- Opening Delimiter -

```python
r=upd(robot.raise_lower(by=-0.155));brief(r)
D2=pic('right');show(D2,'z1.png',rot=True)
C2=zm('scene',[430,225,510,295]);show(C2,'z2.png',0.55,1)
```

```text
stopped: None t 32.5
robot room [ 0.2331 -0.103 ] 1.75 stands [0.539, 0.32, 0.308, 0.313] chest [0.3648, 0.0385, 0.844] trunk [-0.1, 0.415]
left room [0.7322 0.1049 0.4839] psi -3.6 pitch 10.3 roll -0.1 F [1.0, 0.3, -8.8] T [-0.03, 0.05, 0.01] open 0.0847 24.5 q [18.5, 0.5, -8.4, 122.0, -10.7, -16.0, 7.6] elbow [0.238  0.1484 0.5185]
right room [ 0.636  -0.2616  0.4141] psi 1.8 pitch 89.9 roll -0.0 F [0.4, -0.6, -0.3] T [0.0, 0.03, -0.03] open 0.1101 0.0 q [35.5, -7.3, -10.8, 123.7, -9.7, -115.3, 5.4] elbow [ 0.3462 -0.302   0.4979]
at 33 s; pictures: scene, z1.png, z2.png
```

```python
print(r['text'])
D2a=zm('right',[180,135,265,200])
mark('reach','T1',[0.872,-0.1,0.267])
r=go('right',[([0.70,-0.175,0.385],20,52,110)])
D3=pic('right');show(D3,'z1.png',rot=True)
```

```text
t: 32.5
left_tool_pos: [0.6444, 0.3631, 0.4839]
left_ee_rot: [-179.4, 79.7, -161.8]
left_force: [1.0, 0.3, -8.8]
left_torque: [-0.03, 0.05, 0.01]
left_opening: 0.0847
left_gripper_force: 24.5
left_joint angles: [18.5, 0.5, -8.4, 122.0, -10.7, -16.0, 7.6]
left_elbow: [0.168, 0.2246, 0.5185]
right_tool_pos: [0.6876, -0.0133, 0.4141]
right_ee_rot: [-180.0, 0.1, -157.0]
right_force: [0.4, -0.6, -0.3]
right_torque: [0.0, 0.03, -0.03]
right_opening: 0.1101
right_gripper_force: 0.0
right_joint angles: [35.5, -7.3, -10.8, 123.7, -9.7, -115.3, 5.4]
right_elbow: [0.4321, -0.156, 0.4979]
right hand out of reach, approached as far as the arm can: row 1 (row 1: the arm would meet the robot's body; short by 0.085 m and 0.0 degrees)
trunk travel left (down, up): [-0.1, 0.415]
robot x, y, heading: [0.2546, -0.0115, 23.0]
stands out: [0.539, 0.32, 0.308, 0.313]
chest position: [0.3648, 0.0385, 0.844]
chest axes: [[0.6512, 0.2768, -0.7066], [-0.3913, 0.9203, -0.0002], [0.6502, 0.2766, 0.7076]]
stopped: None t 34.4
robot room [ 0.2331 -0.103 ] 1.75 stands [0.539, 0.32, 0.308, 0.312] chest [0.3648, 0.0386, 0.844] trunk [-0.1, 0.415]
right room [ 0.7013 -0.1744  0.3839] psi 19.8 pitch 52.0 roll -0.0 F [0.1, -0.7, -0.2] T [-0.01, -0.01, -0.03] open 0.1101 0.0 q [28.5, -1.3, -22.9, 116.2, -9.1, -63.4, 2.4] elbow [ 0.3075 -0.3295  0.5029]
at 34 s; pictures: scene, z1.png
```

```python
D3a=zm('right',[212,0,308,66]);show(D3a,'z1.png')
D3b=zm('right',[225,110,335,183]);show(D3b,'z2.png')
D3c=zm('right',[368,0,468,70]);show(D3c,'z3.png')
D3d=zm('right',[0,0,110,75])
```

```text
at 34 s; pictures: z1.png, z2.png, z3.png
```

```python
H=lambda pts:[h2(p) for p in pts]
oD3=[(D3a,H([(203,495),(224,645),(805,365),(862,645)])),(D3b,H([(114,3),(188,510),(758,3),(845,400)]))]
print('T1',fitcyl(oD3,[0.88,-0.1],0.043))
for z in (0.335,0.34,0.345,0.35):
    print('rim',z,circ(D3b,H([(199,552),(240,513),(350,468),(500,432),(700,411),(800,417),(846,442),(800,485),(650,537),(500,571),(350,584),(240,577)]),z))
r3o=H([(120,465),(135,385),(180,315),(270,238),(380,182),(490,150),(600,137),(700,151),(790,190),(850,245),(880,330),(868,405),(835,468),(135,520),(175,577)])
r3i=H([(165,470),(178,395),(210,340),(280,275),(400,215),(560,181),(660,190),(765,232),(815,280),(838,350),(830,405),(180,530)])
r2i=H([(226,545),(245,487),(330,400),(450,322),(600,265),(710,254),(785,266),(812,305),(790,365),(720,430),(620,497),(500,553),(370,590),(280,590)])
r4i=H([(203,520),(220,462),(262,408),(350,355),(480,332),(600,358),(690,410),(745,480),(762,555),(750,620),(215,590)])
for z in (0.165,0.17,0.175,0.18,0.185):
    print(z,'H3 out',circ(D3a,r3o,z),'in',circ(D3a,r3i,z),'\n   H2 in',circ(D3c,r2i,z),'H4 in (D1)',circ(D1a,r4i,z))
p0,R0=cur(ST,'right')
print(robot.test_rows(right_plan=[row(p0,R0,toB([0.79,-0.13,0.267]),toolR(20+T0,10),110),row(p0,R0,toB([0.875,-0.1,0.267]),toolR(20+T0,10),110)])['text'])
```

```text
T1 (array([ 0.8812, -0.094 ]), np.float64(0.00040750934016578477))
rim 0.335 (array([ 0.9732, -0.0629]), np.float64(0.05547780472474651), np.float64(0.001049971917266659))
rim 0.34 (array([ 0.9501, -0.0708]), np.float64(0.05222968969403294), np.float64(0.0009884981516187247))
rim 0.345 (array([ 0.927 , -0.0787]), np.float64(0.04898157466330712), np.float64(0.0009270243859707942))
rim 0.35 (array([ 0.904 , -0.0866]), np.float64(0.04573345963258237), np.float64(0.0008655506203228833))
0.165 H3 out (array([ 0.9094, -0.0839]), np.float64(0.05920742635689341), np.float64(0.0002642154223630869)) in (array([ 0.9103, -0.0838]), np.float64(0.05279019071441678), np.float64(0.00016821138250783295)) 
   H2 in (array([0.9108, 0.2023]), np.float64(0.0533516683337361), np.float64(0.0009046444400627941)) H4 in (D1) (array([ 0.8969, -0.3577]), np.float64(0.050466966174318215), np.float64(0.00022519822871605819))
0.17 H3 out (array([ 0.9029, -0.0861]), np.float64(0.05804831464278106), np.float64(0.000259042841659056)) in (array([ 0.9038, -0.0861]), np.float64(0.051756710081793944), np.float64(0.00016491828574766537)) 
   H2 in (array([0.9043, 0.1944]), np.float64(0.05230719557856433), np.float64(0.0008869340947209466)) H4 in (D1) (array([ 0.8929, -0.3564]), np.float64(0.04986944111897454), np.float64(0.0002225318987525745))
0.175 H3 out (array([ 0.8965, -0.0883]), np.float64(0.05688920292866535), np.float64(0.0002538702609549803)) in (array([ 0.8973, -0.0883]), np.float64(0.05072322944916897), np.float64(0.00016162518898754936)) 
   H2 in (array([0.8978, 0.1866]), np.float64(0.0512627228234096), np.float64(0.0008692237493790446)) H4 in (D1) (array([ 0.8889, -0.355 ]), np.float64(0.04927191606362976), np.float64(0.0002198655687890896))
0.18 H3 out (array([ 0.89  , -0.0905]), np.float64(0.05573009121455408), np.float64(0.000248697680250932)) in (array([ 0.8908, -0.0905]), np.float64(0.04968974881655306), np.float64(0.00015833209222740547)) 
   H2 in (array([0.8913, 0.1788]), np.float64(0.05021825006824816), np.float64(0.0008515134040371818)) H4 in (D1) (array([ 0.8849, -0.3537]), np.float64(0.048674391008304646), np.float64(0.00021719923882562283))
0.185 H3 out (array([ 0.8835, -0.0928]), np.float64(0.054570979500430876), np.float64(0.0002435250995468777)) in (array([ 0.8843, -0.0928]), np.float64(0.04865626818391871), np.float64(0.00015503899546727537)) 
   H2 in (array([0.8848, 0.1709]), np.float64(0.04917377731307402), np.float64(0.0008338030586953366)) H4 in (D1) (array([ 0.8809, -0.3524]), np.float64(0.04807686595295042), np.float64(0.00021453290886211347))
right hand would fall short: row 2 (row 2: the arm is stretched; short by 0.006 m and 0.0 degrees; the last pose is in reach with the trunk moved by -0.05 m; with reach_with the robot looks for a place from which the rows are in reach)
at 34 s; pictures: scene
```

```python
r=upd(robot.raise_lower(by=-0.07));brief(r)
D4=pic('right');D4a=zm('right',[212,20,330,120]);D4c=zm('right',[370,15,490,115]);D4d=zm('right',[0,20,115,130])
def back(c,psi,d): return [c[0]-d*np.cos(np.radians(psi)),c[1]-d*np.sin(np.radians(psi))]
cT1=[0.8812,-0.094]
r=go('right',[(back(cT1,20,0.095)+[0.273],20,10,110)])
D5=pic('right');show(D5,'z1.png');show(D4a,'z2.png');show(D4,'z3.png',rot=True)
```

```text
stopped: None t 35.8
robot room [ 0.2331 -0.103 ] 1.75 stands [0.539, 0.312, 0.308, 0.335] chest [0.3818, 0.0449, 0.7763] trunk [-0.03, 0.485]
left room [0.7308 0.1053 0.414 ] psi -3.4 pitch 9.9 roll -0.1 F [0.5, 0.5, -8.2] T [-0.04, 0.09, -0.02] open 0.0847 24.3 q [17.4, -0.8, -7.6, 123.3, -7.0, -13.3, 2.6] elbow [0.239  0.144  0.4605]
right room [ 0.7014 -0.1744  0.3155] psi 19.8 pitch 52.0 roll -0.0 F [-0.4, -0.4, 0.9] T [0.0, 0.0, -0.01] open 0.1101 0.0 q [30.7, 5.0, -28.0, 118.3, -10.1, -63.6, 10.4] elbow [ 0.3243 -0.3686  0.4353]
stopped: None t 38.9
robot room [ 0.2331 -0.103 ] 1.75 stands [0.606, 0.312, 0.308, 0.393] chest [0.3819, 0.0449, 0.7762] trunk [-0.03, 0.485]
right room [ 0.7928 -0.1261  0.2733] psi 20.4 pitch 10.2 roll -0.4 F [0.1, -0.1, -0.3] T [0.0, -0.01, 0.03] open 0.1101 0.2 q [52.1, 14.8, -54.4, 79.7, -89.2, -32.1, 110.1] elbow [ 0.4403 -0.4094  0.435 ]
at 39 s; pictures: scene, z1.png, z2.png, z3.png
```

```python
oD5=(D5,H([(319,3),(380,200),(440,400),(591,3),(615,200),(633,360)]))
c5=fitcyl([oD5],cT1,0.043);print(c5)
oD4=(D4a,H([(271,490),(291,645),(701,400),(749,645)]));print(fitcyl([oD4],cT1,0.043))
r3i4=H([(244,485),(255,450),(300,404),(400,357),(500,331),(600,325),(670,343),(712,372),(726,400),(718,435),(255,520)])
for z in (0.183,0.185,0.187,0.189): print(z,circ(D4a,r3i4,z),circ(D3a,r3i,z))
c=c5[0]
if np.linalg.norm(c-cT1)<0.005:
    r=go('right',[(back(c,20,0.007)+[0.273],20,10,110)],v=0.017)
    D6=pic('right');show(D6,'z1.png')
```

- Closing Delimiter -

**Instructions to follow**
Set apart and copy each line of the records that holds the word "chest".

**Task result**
robot room [ 0.2331 -0.103 ] 1.75 stands [0.539, 0.32, 0.308, 0.313] chest [0.3648, 0.0385, 0.844] trunk [-0.1, 0.415]
chest position: [0.3648, 0.0385, 0.844]
chest axes: [[0.6512, 0.2768, -0.7066], [-0.3913, 0.9203, -0.0002], [0.6502, 0.2766, 0.7076]]
robot room [ 0.2331 -0.103 ] 1.75 stands [0.539, 0.32, 0.308, 0.312] chest [0.3648, 0.0386, 0.844] trunk [-0.1, 0.415]
robot room [ 0.2331 -0.103 ] 1.75 stands [0.539, 0.312, 0.308, 0.335] chest [0.3818, 0.0449, 0.7763] trunk [-0.03, 0.485]
robot room [ 0.2331 -0.103 ] 1.75 stands [0.606, 0.312, 0.308, 0.393] chest [0.3819, 0.0449, 0.7762] trunk [-0.03, 0.485]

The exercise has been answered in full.